We are experiencing a crisis of integrity in our culture today and it starts with leaders. You've probably heard the phrase, "Speed of the leader, speed of the team." I think it applies here. Just last week we've learned of another story in the news reporting on sexual allegations against one of the highest ranking officials at the Vatican. I am deeply disheartened every time I read a story like that. And unfortunately, stories like that are not limited to religious leaders.
In a 2002 Barna Research poll participants were asked "whether they had complete confidence that leaders from various professions would consistently make job-related decisions that are morally appropriate." Here is a breakdown of the percentages of those who agreed:
3% - Executives of large corporations
3% - Elected government officials
3% - Film and TV producers, directors and writers
5% - News Reporters and journalists
8% - small business owners
11% - ministers, priests and clergy
14% - teachers
Those numbers should give all of us pause for personal reflection. Let's face it. It's easy to watch or read the news and see the problems "out there" in the world. We're all professionals at spotting character flaws in others, especially those in leadership...but not nearly as adept when it comes to identifying the blind spots in our own character.
To illustrate this point, a recent study conducted with college students revealed that 84% of those polled believe the US is experiencing a business crisis. And 77% believe CEOs should be held responsible for it. However (this is pretty funny), 59% of those same students admit to having cheated on a test.
I believe that most leaders start out well with a desire to do the right thing, to build something of lasting value, and make a positive difference in the lives of others, but not all leaders finish well. So what causes leaders to lose their way? There are potentially many factors, but I'm going to talk about 3 of the most significant that I have seen.
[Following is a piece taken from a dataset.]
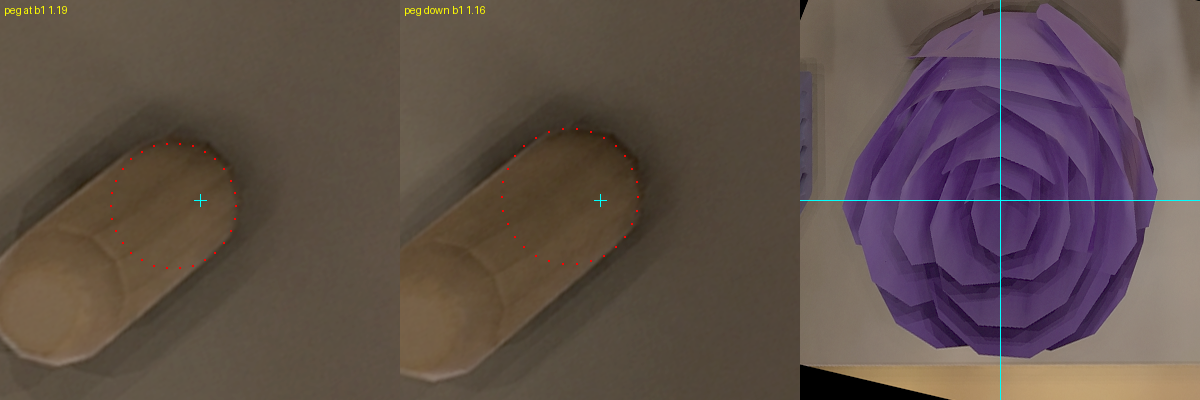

- The wrong definition of success - I love John Maxwell's definition of success. He defines success as, "knowing my purpose in life, growing to my full potential, and sowing seeds that benefit others." How different would our world be if that was the vision of success that people were striving for? Far too often, however, the pervading definition of success centers more around doing whatever it takes to win and stepping on whoever I need to step on along the way. If you want to get a vivid understanding of what I mean by this, I encourage you to watch the movie, The Founder. It's the story of how Ray Kroc built McDonald's into one of the largest restaurant franchises in the world. I was pretty depressed after watching it.
- Insecurity - Are you solid in who you are at the core? Do you like who you are? Are you clear on your values? Do you know who you aren't? Insecure leaders will often make decisions based on the desires, expectations, and values of others rather than aligning their decisions with their own values. They will often do things to be liked. They will try to be someone that they aren't. An insecure leader is like a ship without a rudder.
- Choosing convenience over character - Doing the right thing often means doing the hard thing. It means choosing principles over pleasure. Our world is being devastated by the philosophy of situational ethics, doing what serves us best in the moment. The Josephson Institute of Ethics, a nonprofit organization that exists to improve the ethical quality of society, states: “Ethics is about how we meet the challenge of doing the right thing when that will cost more than we want to pay."
Bill George, in his book, True North wrote, “Real integrity results from integrating all aspects of your life so that you are true to yourself in all settings.”
As you reflect on these 3 factors, which one personally challenges you the most? What needs to change in order to strengthen your character and become that leader who is "true to yourself in all settings?"